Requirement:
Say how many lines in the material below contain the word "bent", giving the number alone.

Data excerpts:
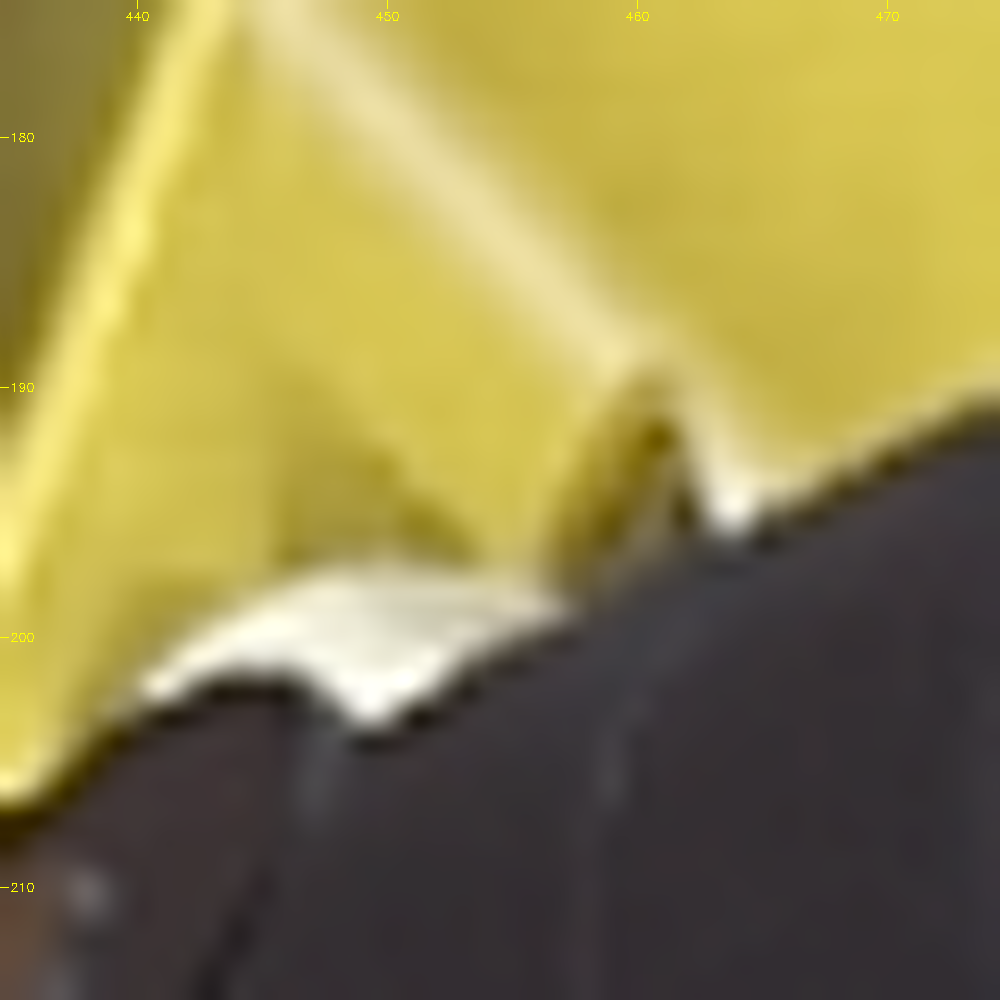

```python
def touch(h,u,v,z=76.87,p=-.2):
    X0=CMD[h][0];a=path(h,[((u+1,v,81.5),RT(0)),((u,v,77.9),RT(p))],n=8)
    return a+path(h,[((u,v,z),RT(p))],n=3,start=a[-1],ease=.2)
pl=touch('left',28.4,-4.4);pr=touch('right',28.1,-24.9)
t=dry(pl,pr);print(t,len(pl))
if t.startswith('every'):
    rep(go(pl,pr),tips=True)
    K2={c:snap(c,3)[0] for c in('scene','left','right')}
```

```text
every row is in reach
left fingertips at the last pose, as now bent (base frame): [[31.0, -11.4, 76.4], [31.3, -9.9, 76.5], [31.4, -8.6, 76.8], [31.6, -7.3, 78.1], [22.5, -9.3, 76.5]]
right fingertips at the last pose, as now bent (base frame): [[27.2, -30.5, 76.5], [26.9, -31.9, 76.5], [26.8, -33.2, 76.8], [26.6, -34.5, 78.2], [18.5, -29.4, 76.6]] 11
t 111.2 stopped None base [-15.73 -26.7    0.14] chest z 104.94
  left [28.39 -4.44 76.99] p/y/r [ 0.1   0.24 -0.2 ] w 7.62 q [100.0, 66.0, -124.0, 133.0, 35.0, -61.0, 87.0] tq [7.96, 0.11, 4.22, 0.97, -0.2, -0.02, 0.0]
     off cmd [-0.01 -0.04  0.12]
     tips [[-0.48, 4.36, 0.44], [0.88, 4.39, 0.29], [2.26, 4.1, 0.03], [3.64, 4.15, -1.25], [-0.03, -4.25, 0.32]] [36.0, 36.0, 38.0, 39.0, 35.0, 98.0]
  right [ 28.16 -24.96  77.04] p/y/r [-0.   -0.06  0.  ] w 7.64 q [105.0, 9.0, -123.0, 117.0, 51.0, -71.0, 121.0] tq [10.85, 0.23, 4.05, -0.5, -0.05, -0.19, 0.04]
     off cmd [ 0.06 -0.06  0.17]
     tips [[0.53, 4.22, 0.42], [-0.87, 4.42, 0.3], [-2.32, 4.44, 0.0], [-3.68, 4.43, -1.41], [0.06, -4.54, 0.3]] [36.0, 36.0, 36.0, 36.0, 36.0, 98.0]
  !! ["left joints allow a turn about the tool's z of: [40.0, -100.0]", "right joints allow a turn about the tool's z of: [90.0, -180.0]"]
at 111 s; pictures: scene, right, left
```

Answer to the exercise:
2